Enfin une photo de la ferme de Billancourt !

Nous avons fini par la trouver !

Ce n’est pas la plus belle photo du monde, mais c’est la première photo connue de la ferme de Billancourt. Elle est là depuis les profondeurs du moyen-âge, plus ancienne que l’église Notre-Dame de Boulogne, elle nous a donné son nom.

C’est sur un site d’enchères spécialisé dans la carte postale ancienne que nous avons trouvé, en juin 2020 ce beau panorama de Billancourt. Après avoir remporté les enchères et reçu la carte par la poste, nous l’avons scannée avec la meilleure résolution possible, puis nous avons commencé notre examen. Elle est oblitérée en 1903, signée du photographe E. Le Deley et est de qualité très correcte. Le format est inhabituel : il s’agit d’un double panorama très large, pris des hauteurs de Meudon. Nous ne présentons ici qu’un fragment de la partie droite. Au premier plan, coule la Seine tandis que, au loin, la toute jeune Tour Eiffel domine Paris. Au premier plan s’étale l’île Seguin. C’est à peu près tout ce qu’un oeil néophyte peut reconnaître.

Pourtant, les repères les plus évidents sont là : l’usine des glacières apparaît tout à gauche avec sa grande cheminée. On devine l’avenue du Cours (Emile Zola) plantée d’arbres à l’époque, les villas de la rue Théodore, On distingue quelques bâtiments de la place Jules Guesde, qui existent encore aujourd’hui. Le cadastre de 1905 nous donne encore d’autres repères disparus. En remarquant les alignements, nous traçons les lignes de visée sur une carte et constatons qu’elles se croisent sur la terrasse de l’ancien château de Bellevue, un point de vue très fréquenté à l’époque, sur le coteau de Meudon. C’est là qu’était posté le photographe.

Nous scrutons alors dans la direction supposée de la ferme. Comment la reconnaître au milieu de ces dizaines de bâtiments quand on ne sait pas bien à quoi elle ressemble ? Un premier indice nous saute aux yeux: ce n’est pas un bâtiment mais un simple mur, coupé en deux parties. Nous reconnaissons ce mur qui apparaît sur la carte postale de 1904 ci-dessous (et voir notre article Qui a détruit la ferme de Billancourt ? ).

Accolé au mur, apparaît un bâtiment bas, à moitié caché. Un peu plus loin à gauche, un autre bâtiment qui émerge des arbres. Il ressemble à celui déjà peint par Vauzelle en 1810.

Pour nous il ne fait aucun doute : nous avons bien là la ferme de Billancourt, celle qui a régné sur la plaine, durant huit siècles, la ferme de l’abbaye Saint-Victor.

Le bâtiment à gauche est la maison du maître, le logis où habitaient les propriétaires.

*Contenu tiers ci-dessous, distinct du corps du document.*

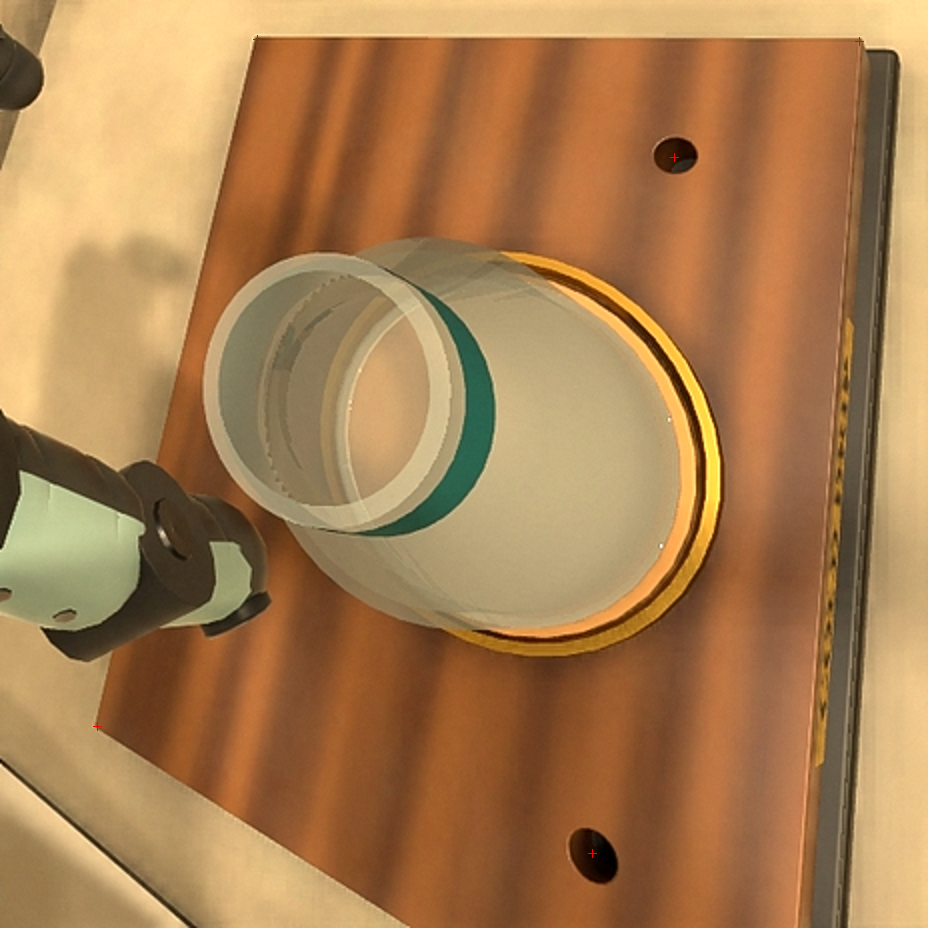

Le petit bâtiment entre le logis et le muret est décrit en 1770 comme étant un poulailler, puis en 1782 comme la maison du jardinier. On ne peut voir le reste des bâtiments, cachés par les tilleuls de l’avenue du Cours (Emile Zola).

La découverte est certes modeste par sa qualité mais elle nous confirme un point important : les bâtiments étaient bien là à l’arrivée de Louis Renault. Voilà des mois que nous scrutions tous les panoramas à notre disposition, sans succès.

Mais était-ce encore une ferme, en 1903 ? Non, à cette date les terrains ne sont plus cultivés, le gigantesque domaine s été subdivisé, vendu puis bâti, parcelle après parcelle, depuis plus d’un demi-siècle par Gourcuff, puis les promoteurs Bonnard et Naud. La vaste grange a d’ailleurs été détruite au milieu du XIXème siècle.

Cette photo vient compléter les quatre vues que nous avons retrouvées : les tableaux de Vernet, Vauzelle et Himely et la tabatière de van Blarenberghe. Il est intéressant de constater que ces cinq vues sont toutes prises depuis les hauteurs de Meudon. Est-il impossible de trouver une vue de près ? Le village de Billancourt continue ses recherches.

La ferme de 1903 que nous avons sous les yeux est en sursis. En effet, dès l’année suivante, Louis Renault, nouveau propriétaire du terrain, la démolit et y bâtit des ateliers.